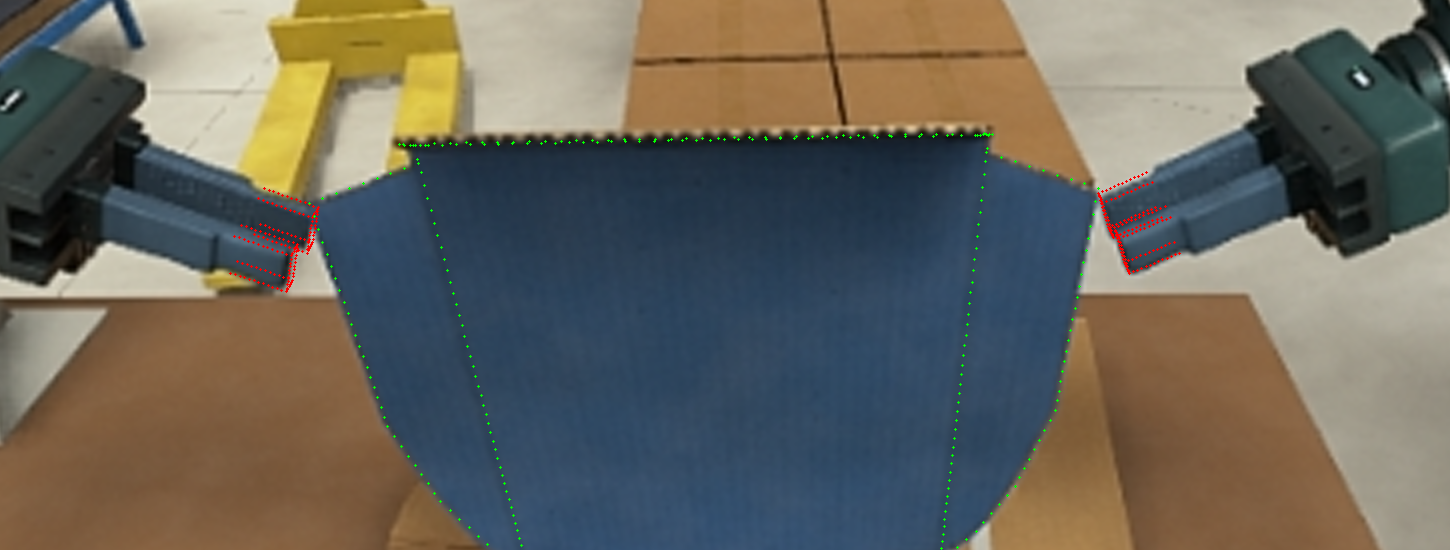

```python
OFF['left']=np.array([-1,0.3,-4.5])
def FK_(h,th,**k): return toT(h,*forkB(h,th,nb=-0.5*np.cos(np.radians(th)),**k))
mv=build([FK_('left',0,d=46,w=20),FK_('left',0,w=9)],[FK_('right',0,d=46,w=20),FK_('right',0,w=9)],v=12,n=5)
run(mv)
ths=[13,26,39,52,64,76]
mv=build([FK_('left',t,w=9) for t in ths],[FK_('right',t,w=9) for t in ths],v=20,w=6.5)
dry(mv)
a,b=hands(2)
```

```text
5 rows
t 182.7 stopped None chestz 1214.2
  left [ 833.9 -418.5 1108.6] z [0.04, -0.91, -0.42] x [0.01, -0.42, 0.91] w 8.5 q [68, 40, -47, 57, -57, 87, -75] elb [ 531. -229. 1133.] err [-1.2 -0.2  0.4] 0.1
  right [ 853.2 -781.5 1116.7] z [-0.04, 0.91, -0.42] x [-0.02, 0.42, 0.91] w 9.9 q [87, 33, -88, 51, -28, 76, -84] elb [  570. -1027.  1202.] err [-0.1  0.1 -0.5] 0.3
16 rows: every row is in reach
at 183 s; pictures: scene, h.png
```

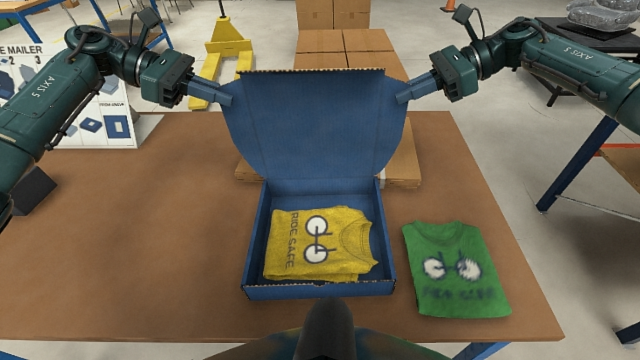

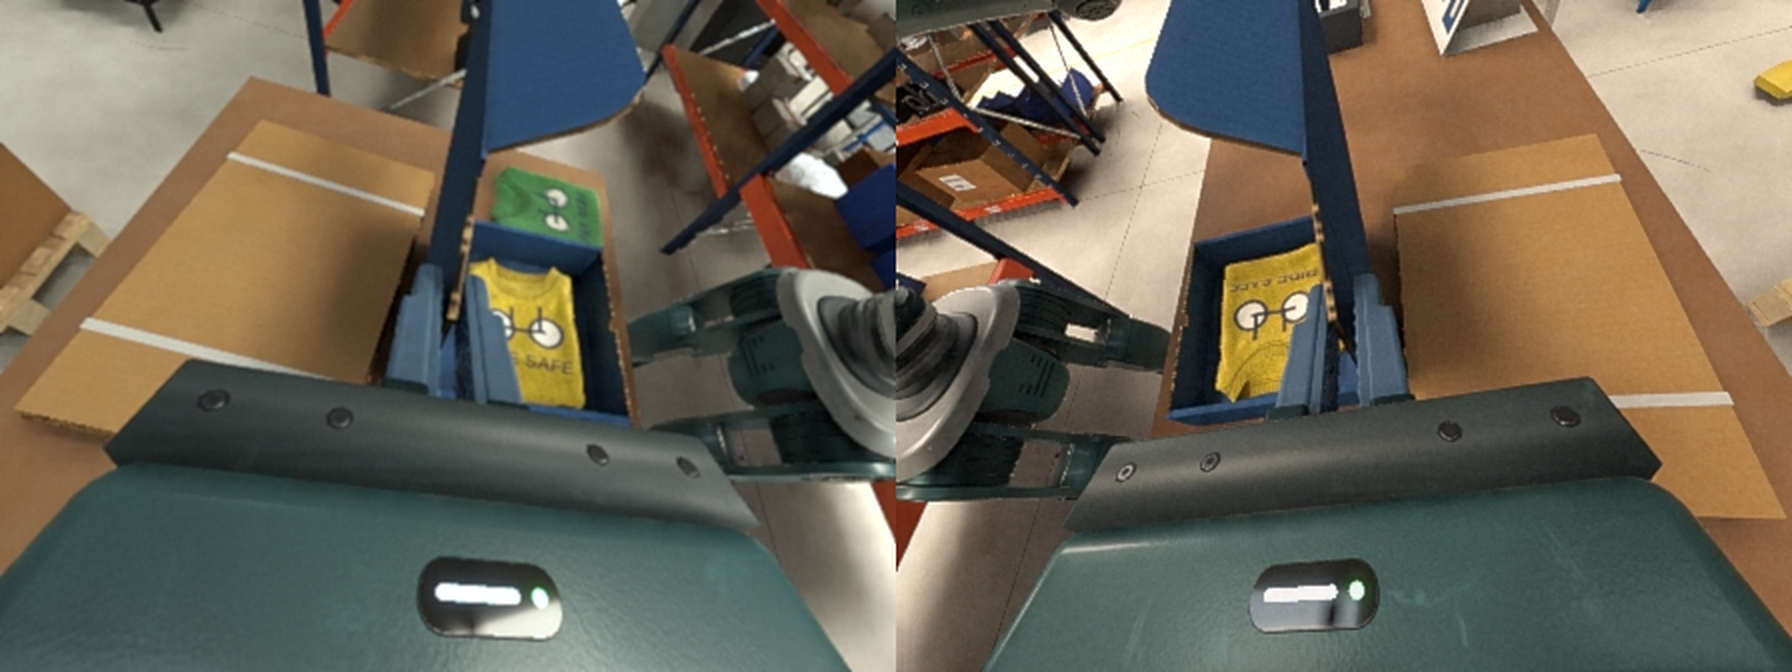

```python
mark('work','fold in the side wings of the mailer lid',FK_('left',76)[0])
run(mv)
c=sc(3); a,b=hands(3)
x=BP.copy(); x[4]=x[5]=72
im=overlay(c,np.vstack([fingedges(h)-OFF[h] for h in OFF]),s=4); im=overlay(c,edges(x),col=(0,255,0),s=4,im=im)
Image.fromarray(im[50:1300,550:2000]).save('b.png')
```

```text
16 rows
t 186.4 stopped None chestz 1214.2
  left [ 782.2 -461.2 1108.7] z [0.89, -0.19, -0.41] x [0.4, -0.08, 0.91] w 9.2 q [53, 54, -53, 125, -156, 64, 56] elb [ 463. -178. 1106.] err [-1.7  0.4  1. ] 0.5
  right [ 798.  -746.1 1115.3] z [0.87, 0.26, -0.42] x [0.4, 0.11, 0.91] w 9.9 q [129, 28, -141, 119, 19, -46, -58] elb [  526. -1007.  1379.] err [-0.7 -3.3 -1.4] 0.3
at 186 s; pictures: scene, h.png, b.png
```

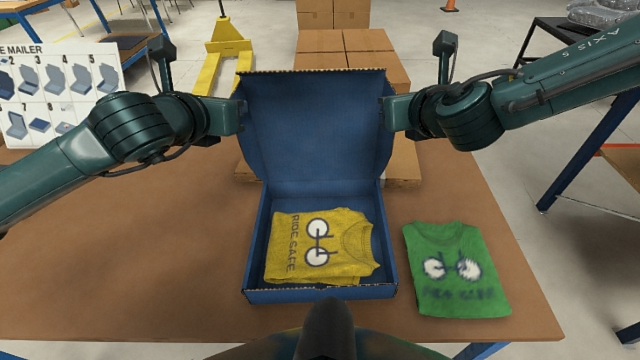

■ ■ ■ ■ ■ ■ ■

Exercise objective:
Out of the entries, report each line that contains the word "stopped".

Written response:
t 182.7 stopped None chestz 1214.2
t 186.4 stopped None chestz 1214.2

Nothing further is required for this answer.